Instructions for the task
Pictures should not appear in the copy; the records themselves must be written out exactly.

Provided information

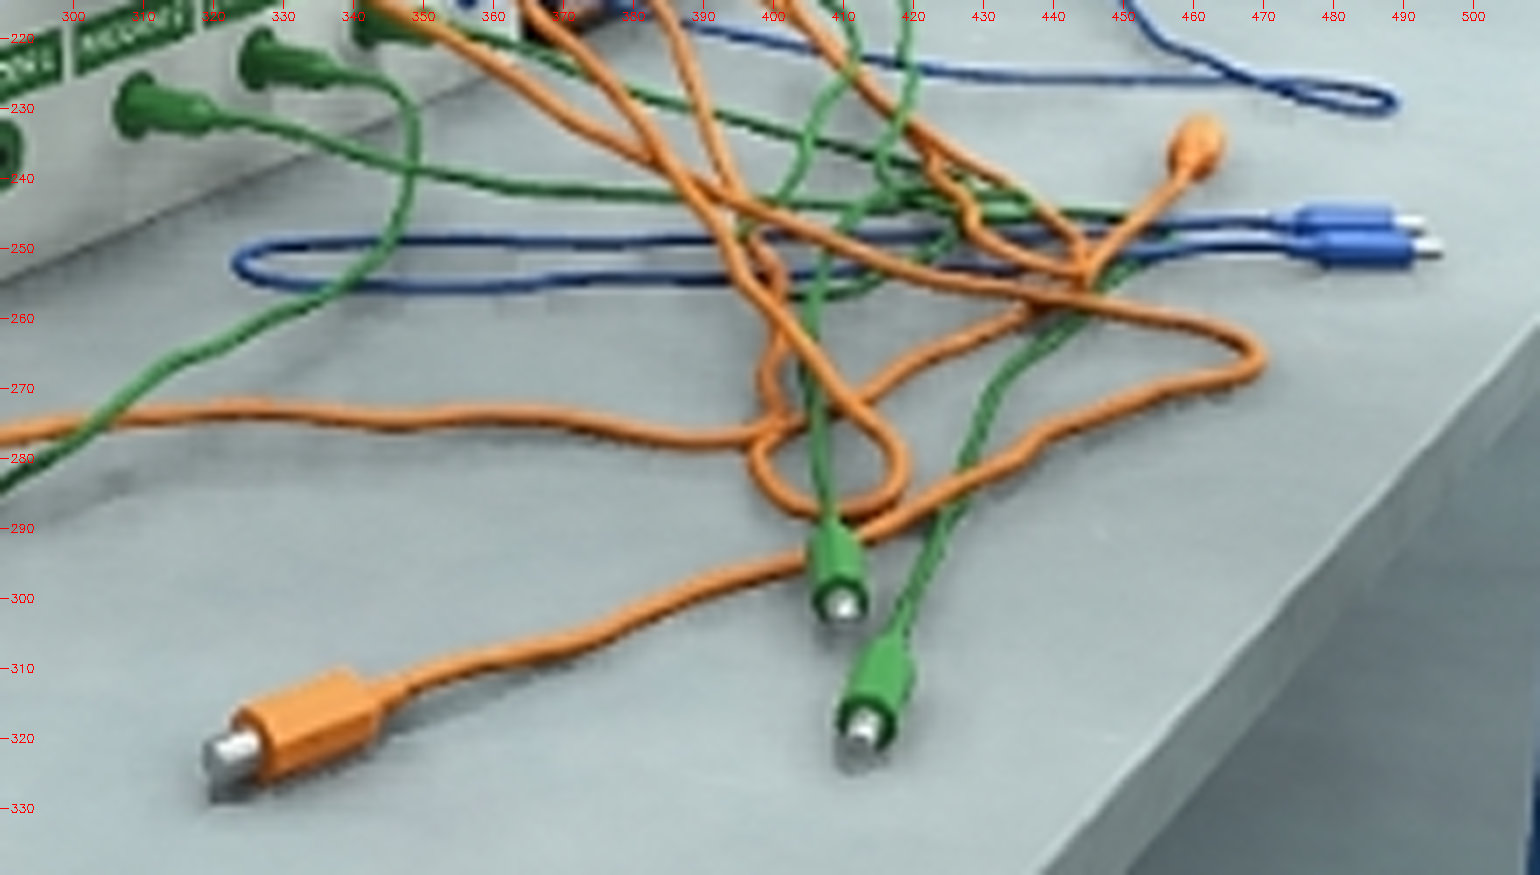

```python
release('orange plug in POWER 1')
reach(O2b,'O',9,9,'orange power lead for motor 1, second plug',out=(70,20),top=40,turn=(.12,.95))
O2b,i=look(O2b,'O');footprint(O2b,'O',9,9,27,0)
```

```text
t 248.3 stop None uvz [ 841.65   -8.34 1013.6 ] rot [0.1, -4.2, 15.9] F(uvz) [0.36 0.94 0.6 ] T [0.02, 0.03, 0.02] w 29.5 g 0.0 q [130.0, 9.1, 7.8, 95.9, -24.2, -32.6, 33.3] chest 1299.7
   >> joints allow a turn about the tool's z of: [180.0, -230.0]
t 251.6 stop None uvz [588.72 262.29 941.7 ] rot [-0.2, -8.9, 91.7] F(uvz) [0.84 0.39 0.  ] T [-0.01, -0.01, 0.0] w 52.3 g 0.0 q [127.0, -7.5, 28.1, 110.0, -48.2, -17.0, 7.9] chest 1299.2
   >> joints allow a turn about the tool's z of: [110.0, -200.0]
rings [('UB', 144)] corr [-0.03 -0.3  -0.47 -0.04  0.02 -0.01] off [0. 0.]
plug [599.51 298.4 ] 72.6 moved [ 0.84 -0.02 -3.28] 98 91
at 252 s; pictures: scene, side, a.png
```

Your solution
```python
release('orange plug in POWER 1')
reach(O2b,'O',9,9,'orange power lead for motor 1, second plug',out=(70,20),top=40,turn=(.12,.95))
O2b,i=look(O2b,'O');footprint(O2b,'O',9,9,27,0)
```

```text
t 248.3 stop None uvz [ 841.65   -8.34 1013.6 ] rot [0.1, -4.2, 15.9] F(uvz) [0.36 0.94 0.6 ] T [0.02, 0.03, 0.02] w 29.5 g 0.0 q [130.0, 9.1, 7.8, 95.9, -24.2, -32.6, 33.3] chest 1299.7
   >> joints allow a turn about the tool's z of: [180.0, -230.0]
t 251.6 stop None uvz [588.72 262.29 941.7 ] rot [-0.2, -8.9, 91.7] F(uvz) [0.84 0.39 0.  ] T [-0.01, -0.01, 0.0] w 52.3 g 0.0 q [127.0, -7.5, 28.1, 110.0, -48.2, -17.0, 7.9] chest 1299.2
   >> joints allow a turn about the tool's z of: [110.0, -200.0]
rings [('UB', 144)] corr [-0.03 -0.3  -0.47 -0.04  0.02 -0.01] off [0. 0.]
plug [599.51 298.4 ] 72.6 moved [ 0.84 -0.02 -3.28] 98 91
at 252 s; pictures: scene, side, a.png
```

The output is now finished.